The panoramic sunroof spans roughly 1.5 square meters and ditches the traditional roller blind entirely. Nine individually controllable glass segments switch from transparent to opaque electronically, blocking more than 99.5 percent of UV radiation. Park the car, and the roof goes opaque automatically. Start it again, and your last setting returns.
On the top trim, 84 LEDs embedded in the roof cycle through 30 colors synced to the ambient lighting. Subtle it is not.
Bang and Olufsen supplies the audio, upgraded from 3D to what Audi calls 4D sound. Headrest speakers isolate phone calls and navigation prompts to individual occupants. Seat-mounted actuators let you physically feel the bass — a trick lifted from high-end home theater, now standard luxury-SUV fare.
An LED interaction light strip spanning the dashboard width pulses with the music’s rhythm and pulls color from album artwork. It’s either brilliant or deeply annoying, depending on your tolerance for synesthesia on the autobahn.
Materials lean hard into texture over gloss. Alpaca wool, Dinamica microfiber, Nappa leather, fine grain ash, and carbon fiber weave with basalt gray accents fill out the options list.

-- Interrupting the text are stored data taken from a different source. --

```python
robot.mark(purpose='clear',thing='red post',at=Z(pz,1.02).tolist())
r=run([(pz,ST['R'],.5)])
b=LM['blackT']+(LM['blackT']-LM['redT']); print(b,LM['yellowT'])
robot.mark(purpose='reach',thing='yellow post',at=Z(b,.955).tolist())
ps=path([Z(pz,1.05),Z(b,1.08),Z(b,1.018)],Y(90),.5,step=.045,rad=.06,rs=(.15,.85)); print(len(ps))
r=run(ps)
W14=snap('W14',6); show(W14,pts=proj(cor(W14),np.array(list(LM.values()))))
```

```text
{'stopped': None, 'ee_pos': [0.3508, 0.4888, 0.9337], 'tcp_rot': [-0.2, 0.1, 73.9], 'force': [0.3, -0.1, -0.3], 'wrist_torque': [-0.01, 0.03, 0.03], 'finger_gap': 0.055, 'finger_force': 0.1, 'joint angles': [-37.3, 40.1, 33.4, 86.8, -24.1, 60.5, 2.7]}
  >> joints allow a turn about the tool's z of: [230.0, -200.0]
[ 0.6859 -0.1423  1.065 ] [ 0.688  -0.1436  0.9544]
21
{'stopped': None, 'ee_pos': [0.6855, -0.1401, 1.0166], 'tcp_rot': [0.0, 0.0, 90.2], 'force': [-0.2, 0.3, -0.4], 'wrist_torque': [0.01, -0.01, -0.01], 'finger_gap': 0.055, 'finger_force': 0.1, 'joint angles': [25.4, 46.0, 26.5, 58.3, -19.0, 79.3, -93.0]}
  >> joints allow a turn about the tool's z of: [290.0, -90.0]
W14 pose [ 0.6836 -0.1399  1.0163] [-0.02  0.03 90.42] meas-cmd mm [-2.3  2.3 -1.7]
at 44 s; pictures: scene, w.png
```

Audi specifically noted a shift away from glossy surfaces toward matte finishes — a quiet admission that piano black trim was a fingerprint catastrophe the industry should have abandoned years ago.
Cargo duty gets a new aluminum rail system in the trunk with sliding hooks and adjustable three-dimensional anchors. Two Qi2.2 wireless charging pads and 100-watt USB-C ports handle device power. Every Q9 ships with a roof rack for the standard rails — a small inclusion that signals Audi expects these trucks to actually be used, not just parked at valet stands.
The full reveal comes this summer. Powertrain details, pricing, and platform specifics remain under wraps. But the deliberate choice to lead with interior comfort over mechanical specifications tells you exactly where Audi thinks this fight will be won.
The Q9 isn’t selling you a driving machine. It’s selling you a place to be while the driving happens — and in this segment, that might be the smarter bet.